A noção de “nova ordem mundial” tem evoluído desde o fim da Guerra Fria, quando a hegemonia unipolar dos Estados Unidos parecia incontestável. Hoje, o termo descreve um cenário muito mais dinâmico e complexo: a ascensão de um mundo multipolar, onde o poder e a influência são distribuídos entre diversas nações e blocos regionais. Essa transição é marcada por mudanças econômicas, tecnológicas e geopolíticas que redefinem alianças e prioridades globais.
Este novo ambiente é caracterizado não apenas pela ascensão de novas potências, mas também pela persistência de desafios globais que exigem cooperação, ao mesmo tempo em que políticas protecionistas e nacionalistas ganham força em algumas das maiores economias mundiais.
BRICS: Um Contraponto Crescente na Arquitetura Global
O grupo BRICS (Brasil, Rússia, Índia, China e África do Sul) é, sem dúvida, um dos pilares dessa transformação. Originalmente uma sigla econômica, o BRICS se consolidou como um bloco de cooperação política e econômica que busca reformar e democratizar as instituições de governança global. A essência do BRICS reside na sua capacidade de oferecer uma visão alternativa à ordem estabelecida, desafiando a primazia de instituições dominadas historicamente pelo Ocidente.
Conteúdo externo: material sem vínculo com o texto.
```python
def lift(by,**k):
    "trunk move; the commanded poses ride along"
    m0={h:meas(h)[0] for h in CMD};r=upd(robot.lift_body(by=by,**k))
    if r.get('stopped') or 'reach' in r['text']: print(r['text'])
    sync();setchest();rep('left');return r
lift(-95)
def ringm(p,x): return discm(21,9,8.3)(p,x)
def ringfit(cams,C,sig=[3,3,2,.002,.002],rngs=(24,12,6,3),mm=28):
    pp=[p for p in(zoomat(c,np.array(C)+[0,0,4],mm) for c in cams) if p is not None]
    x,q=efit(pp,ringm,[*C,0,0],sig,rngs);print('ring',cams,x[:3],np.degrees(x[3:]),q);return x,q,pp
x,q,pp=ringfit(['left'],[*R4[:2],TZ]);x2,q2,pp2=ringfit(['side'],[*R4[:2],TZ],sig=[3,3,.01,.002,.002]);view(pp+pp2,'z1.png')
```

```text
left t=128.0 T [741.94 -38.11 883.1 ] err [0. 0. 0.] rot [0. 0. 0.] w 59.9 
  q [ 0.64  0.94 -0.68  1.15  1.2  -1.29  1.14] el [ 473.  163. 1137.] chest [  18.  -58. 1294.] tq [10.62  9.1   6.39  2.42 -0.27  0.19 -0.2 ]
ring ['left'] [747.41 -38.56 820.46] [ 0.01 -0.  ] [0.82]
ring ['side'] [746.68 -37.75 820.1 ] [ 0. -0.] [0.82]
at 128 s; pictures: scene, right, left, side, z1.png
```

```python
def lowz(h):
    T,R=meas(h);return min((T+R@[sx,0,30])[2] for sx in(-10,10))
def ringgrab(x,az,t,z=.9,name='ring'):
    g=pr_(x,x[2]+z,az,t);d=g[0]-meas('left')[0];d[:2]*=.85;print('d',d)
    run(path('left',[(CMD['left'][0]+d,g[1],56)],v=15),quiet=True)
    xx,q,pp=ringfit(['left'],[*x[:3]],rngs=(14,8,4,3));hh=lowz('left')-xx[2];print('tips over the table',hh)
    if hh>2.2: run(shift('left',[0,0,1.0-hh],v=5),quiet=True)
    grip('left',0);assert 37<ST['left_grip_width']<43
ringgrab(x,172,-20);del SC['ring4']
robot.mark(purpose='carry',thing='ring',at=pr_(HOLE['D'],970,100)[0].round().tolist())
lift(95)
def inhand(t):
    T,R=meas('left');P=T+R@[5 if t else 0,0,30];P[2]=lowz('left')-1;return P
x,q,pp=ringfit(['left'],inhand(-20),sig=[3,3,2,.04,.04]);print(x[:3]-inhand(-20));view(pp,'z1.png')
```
O papel fundamental do BRICS na nova ordem mundial é o de descentralizar o poder e fomentar uma maior representatividade de economias emergentes. Isso se manifesta na criação do Novo Banco de Desenvolvimento (NBD), uma alternativa ao Fundo Monetário Internacional (FMI) e ao Banco Mundial, que oferece financiamento para projetos de infraestrutura e desenvolvimento com uma governança mais inclusiva e sem as condicionalidades frequentemente atreladas a empréstimos ocidentais. Além disso, a busca por alternativas ao dólar em transações comerciais e o fortalecimento do comércio intradioma entre os membros são estratégias para reduzir a dependência econômica e fortalecer a autonomia do bloco.
O Protecionismo de Trump e o Fim de uma Era Globalista
Em paralelo à ascensão do BRICS e do multipolarismo, observamos a emergência de tendências protecionistas, exemplificadas pelas políticas do presidente dos Estados Unidos, Donald Trump. A sua presidência foi marcada por uma retórica e ações que priorizavam os interesses econômicos americanos acima das normas do livre comércio e da cooperação multilateral.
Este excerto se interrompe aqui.